Hsp90s, members of the Heat Shock Protein class, protect the structure and function of proteins and play a significant task in cellular homeostasis and signal transduction. In order to determine the number of hsp90 gene copies and encoded proteins in fungal and animal lineages and through that key duplication events that this family has undergone, we collected and evaluated Hsp90 protein sequences and corresponding Expressed Sequence Tags and analyzed available genomes from various taxa. We provide evidence for duplication events affecting either single species or wider taxonomic groups. With regard to Fungi, duplicated genes have been detected in several lineages. In invertebrates, we demonstrate key duplication events in certain clades of Arthropoda and Mollusca, and a possible gene loss event in a hymenopteran family. Finally, we infer that the duplication event responsible for the two (a and b) isoforms in vertebrates occurred probably shortly after the split of Hyperoartia and Gnathostomata.

Isolation and characterization of two cytoplasmic hsp90s from Mytilus galloprovincialis (Mollusca: Bivalvia) that contain a complex promoter with a p53 binding site.

The commercially important marine bivalve Mytilus galloprovincialis (Mediterranean mussel) is considered a valuable bioindicator, due to its exposure to various pollutants and extreme environmental conditions. Environmental responsive genes, such as the hsp90s, protect the structure and function of cells and accomplish a significant task in cellular homeostasis. To study the hsp90s in M. galloprovincialis a genomic library was screened and two hsp90s were isolated. Sequence analysis revealed that the two genes exhibit great similarities in both the 5' non-coding and the coding region but differ in the 3' non-coding region, as well as in three introns, due to the presence of repeated sequences. Few synonymous substitutions in the coding region of the genes result to an identical predicted polypeptide, which belongs to the cytoplasmic HSP90 subfamily. The 5' non-coding region contains a non-translated exon and multiple binding sites for various transcription factors. The presence of a p53 binding site in the promoter of the isolated genes raises questions about the possible implication of hsp90s in the molluscan leukemia.

Three new satellite sequences and a mobile element found inside HSP70 introns of the Mediterranean mussel (Mytilus galloprovincialis).

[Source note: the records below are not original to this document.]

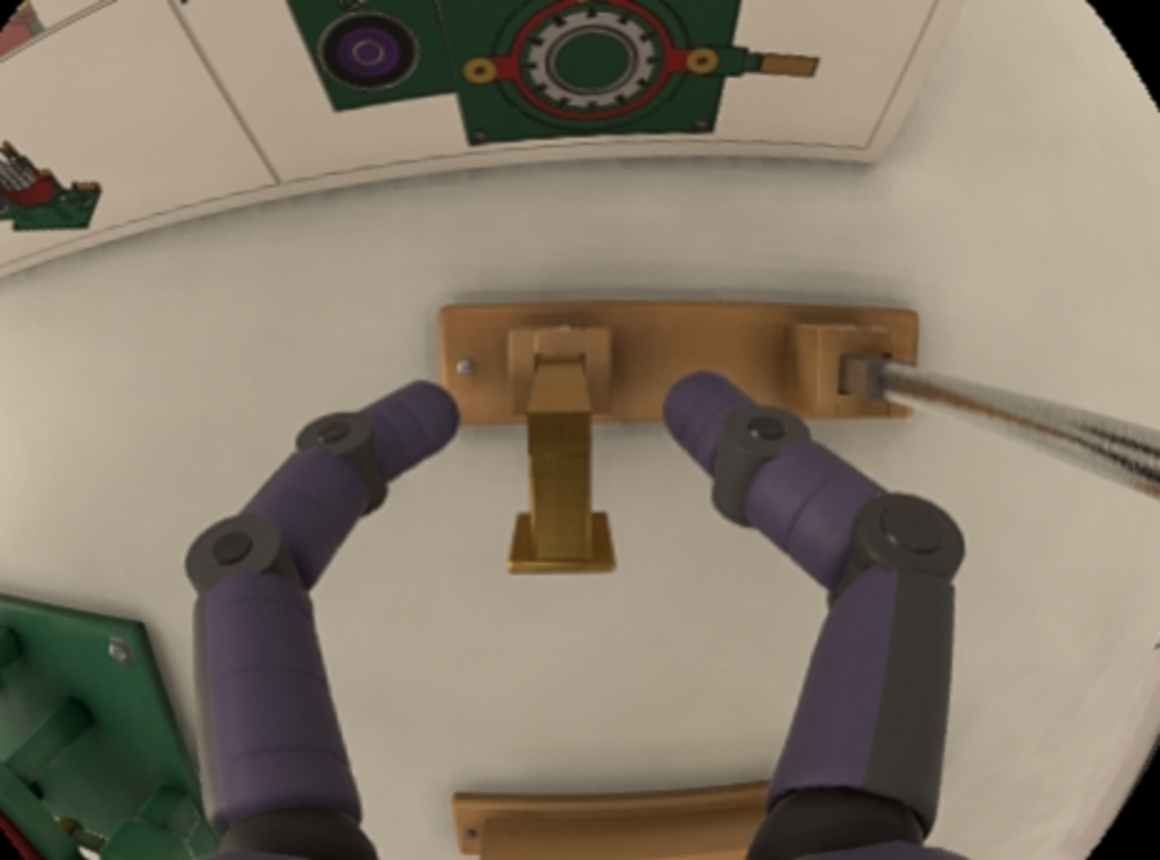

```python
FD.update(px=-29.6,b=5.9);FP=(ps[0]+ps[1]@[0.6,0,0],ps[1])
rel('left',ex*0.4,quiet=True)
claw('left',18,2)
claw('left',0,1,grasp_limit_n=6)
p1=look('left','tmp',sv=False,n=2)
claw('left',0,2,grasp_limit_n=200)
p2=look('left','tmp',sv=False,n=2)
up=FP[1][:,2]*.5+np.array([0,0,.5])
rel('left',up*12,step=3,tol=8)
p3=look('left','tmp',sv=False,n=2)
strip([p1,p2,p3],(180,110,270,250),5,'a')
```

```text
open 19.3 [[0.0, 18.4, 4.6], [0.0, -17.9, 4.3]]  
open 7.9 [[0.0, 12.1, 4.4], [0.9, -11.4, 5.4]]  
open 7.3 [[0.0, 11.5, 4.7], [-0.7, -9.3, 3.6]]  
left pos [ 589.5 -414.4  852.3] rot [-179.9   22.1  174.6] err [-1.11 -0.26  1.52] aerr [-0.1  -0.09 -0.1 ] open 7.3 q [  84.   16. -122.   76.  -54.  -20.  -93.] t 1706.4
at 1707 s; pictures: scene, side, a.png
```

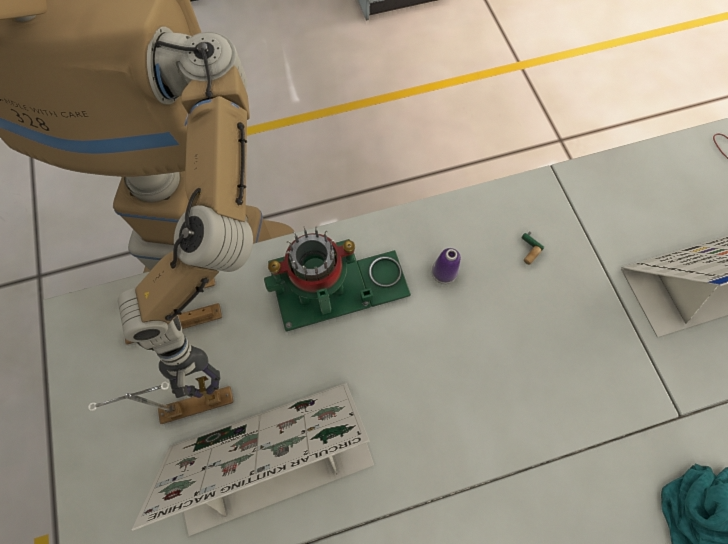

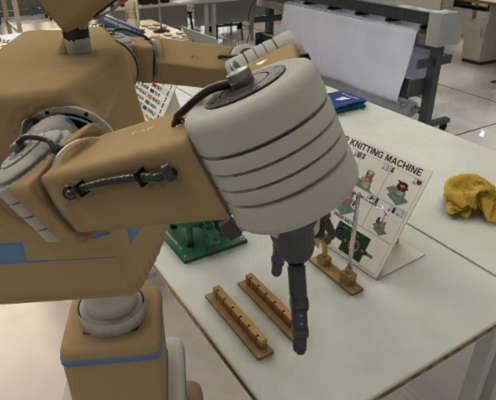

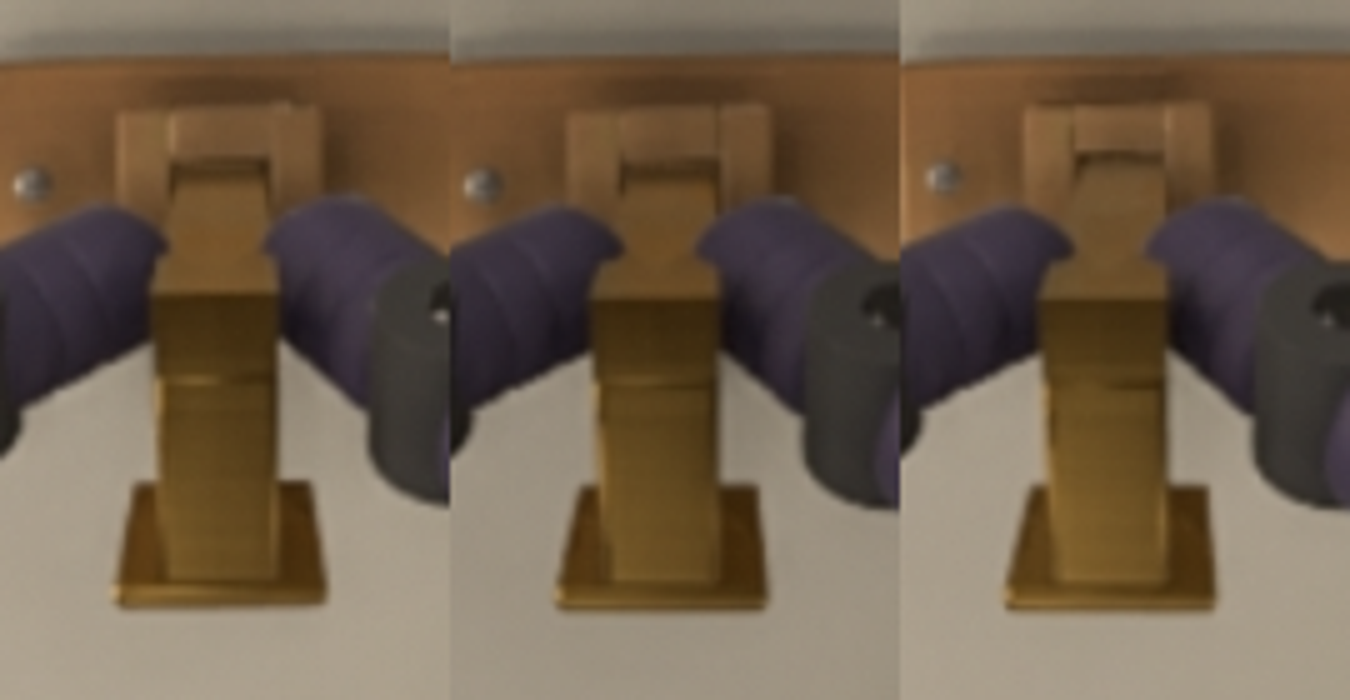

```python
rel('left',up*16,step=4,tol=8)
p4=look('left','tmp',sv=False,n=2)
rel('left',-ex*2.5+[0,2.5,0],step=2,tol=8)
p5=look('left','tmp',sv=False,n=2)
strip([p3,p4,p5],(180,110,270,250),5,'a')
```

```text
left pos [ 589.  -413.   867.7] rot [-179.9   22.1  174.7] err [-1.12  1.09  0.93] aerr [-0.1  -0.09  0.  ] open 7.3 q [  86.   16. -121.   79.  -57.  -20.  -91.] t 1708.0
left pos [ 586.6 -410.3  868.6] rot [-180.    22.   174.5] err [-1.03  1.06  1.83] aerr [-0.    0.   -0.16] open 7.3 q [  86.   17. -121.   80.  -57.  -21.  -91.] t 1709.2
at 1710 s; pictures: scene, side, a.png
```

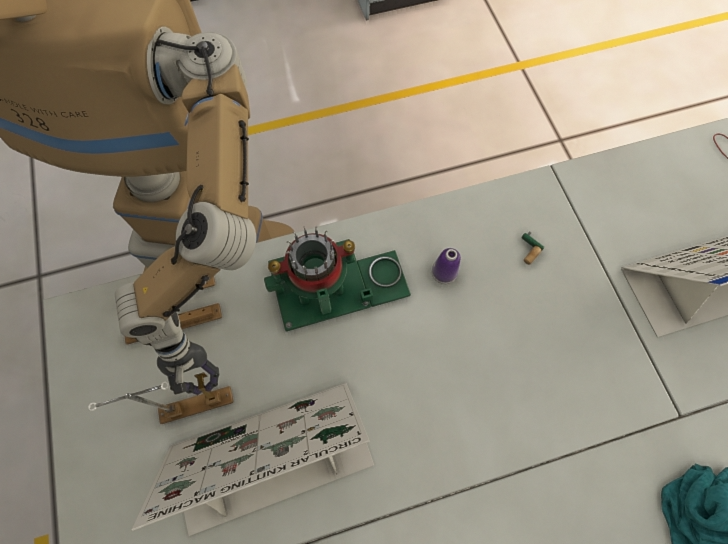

We report the characterization of 3 new repetitive sequences from the bivalve mollusc Mytilus galloprovincialis, designated Mg1, Mg2, and Mg3, with monomer lengths of 169, 260, and 70 bp, respectively. The 3 repeats together constitute approximately 7.8% of the M. galloprovincialis genome and were found, together with ApaI-type 2 repeats, inside the introns of 2 genes of the HSP70 family, hsc70 and hsc71. Both the monomer length and the genomic content of the repeats indicate satellite sequences. The Mg1 repetitive region and its flanking sequences exhibit significant homology to CvE, a member of the Pearl family of mobile elements found in the eastern oyster (Crassostrea virginica). Thus, the whole homologous region is designated MgE, the first putative transposable element characterized in M. galloprovincialis. The ApaI, Mg2, and Mg3 repeats are continuously arranged inside the introns of both the hsc70 and hsc71 genes. The presence of perfect inverted repeats flanking the ApaI-Mg2-Mg3 repetitive region, as well as a sequence analysis of the repeats, indicates a transposition-like insertion of this region. The genes of the HSP70 family are highly conserved, and the presence of repetitive DNA or of mobile elements inside their introns is reported here for the first time.